Gegen die Auflagen hatte der ReferentInnenrat als Anmelder Klage erhoben. Bereits im einstweiligen Rechtsschutzverfahren hatte die 1. Kammer des VG Berlin Bedenken gegen die Begrenzung der Länge von Seitentransparenten deutlich gemacht und die Auflage abgemildert. Die in den nächsten Tagen zu erwartende Entscheidung wird nach der Mitteilung des Gerichts die Beschränkungen für Seitentransparente gänzlich kippen. Zukünftig können Seitentransparente danach nicht nur länger als 150 cm sein, sondern auch direkt miteinander verknotet werden. Lediglich das "Verseilen" von Transparenten kann weiterhin verboten werden, wenn dadurch eine Gefährdung für die Öffentlichkeit entsteht.

Auch ein generelles Verbot von Stahlkappenschuhen auf Demonstrationen wird es nicht mehr geben. Derartige Schuhe seien inzwischen ein vielgetragenes Modeaccessoir, die nicht pauschal für alle DemonstrationsteilnehmerInnen verboten werden dürfen, weil dies zur Ausgrenzung ganzer Bevölkerungsteile führen würde. Die Polizei kann daher nur Einzelpersonen eine Teilnahme versagen, wenn zu erwarten ist, dass diese ihre Stahlkappenschuhe als Waffe einsetzen wollen.

Rechtsanwalt Sönke Hilbrans erklärt dazu als Prozessvertreter:

"Es ist erfreulich, dass das VG einige alte Zöpfe bei der Versammlungsbehörde abschneidet. Das wird auch Konsequenzen für die Anwendung des Strafrechts auf Versammlungen haben."
Lediglich die Benennungspflicht von Wagenverantwortlichen sieht das Gericht als zulässige Beschränkung der Versammlungsfreiheit an.

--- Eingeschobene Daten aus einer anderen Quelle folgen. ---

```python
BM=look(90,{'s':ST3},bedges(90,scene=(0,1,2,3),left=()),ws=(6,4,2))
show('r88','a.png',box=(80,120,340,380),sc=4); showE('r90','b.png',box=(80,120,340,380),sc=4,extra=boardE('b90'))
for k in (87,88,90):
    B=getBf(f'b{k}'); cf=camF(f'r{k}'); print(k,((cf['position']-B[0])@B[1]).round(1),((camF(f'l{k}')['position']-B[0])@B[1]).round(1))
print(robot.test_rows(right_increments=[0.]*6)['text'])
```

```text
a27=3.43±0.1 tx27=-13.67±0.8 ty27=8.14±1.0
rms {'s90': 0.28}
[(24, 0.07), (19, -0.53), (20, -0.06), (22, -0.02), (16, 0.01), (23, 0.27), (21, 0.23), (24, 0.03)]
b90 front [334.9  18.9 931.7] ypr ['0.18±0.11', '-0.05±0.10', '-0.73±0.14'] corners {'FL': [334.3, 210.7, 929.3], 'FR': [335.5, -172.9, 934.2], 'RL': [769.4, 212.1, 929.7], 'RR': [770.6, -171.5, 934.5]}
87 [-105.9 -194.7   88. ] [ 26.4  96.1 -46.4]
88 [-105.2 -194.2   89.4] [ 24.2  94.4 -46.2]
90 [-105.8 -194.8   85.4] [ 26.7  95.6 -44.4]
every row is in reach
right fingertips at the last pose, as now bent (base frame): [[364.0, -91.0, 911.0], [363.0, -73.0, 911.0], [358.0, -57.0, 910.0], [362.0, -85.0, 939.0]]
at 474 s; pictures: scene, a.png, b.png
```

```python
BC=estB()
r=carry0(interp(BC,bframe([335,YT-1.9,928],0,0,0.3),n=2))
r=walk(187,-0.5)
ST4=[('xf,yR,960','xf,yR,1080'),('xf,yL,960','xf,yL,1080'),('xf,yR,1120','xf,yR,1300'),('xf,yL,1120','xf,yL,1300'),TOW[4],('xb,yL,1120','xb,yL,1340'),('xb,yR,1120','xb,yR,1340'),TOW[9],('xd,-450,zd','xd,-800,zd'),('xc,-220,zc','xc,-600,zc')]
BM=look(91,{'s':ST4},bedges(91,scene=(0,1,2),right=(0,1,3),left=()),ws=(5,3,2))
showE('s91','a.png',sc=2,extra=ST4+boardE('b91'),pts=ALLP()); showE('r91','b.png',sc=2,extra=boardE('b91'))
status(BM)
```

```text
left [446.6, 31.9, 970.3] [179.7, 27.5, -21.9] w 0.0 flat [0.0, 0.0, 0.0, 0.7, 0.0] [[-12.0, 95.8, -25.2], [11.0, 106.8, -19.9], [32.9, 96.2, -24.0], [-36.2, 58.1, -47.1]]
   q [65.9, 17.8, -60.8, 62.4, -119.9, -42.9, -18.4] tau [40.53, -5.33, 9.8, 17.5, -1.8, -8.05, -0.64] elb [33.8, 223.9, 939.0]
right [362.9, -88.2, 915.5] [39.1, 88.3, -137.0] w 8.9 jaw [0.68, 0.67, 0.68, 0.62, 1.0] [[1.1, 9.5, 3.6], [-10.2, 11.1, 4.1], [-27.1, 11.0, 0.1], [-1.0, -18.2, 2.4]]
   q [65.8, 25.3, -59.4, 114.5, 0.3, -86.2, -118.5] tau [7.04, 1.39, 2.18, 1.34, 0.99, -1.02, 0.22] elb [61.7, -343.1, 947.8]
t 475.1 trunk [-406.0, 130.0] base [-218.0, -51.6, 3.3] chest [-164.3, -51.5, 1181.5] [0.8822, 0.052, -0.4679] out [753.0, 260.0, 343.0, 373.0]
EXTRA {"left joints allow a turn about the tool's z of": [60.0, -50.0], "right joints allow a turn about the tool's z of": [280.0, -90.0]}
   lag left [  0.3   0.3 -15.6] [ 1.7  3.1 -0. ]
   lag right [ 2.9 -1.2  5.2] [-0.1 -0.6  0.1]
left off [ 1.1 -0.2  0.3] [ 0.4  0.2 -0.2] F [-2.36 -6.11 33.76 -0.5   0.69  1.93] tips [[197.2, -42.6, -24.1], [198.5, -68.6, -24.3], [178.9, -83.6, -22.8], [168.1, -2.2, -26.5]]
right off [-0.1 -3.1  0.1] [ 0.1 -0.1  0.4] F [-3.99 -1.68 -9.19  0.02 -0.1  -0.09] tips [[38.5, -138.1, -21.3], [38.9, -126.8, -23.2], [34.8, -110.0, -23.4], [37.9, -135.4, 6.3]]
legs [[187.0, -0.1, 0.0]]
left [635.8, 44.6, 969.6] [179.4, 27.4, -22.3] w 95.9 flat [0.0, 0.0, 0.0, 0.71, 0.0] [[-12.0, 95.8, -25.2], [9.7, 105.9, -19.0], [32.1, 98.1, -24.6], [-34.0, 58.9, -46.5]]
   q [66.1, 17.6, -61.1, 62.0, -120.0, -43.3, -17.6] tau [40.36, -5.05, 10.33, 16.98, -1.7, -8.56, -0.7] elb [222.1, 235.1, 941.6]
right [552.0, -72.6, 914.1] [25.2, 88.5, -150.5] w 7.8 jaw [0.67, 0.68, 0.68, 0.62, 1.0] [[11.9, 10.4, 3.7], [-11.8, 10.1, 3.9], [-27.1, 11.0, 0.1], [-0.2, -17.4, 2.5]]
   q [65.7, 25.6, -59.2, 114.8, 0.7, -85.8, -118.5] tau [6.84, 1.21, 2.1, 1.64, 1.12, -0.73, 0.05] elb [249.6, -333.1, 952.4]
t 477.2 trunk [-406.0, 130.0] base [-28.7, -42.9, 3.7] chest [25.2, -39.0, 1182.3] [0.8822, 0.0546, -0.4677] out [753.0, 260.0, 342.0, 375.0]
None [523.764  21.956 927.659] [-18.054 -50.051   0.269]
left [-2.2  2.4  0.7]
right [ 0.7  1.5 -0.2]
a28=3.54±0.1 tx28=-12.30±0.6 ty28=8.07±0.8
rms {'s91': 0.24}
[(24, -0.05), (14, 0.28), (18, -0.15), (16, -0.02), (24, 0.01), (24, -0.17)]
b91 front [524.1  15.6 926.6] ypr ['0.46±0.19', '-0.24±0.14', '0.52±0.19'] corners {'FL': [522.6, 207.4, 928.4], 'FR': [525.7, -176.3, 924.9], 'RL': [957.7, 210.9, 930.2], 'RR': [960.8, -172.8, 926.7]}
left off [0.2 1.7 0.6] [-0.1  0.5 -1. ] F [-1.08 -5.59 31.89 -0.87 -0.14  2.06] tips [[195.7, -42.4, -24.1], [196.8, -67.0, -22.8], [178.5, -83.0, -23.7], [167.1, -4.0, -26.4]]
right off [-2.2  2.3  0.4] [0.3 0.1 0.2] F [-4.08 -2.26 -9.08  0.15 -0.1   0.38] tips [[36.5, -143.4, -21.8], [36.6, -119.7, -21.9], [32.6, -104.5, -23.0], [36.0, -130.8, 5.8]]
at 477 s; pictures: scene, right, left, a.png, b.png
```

Marie Melior, Referentin für das Politische Mandat und Datenschutz im ReferentInnenrat der HU:
"Wir sind über die Rechtsauffassung der 1. Kammer sehr erfreut, die damit auch ihre bisherige Rechtssprechung an die Versammlungspraxis anpasst. Bedauerlicherweise wird aber mit den Wagenverantwortlichen eine Zusatzverpflichtung begründet, die im Versammlungsgesetz keine Grundlage findet. Solche Verpflichtungen können nämlich von der Ausübung des Demonstrationsrechts abschrecken, weil die Verletzung der Auflagen persönlich sanktioniert wird. Hierzu wird jedoch die Urteilsbegründung des Verwaltungsgerichts abzuwarten sein."
Stefanie Richter vom arbeitskreis kritischer juristinnen und juristen an der HU (akj-berlin), zeigt sich dennoch optimistisch:
"Angesichts der bundesweiten Tendenz, die grundrechtlich geschützte Versammlungsfreiheit durch Aufstellung unverhältnismäßiger Auflagen auszuhöhlen, ist eine Entscheidung, welche die polizeilichen Maßnahmen im Bereich des Demonstrationsrechts wieder am Maßstab der Verfassung und nicht ausschließlich an Sicherheitsinteressen misst, längst überfällig. Das gilt um so mehr, wenn wie derzeit über den Erlass eines Berliner Versammlungsgesetzes diskutiert wird."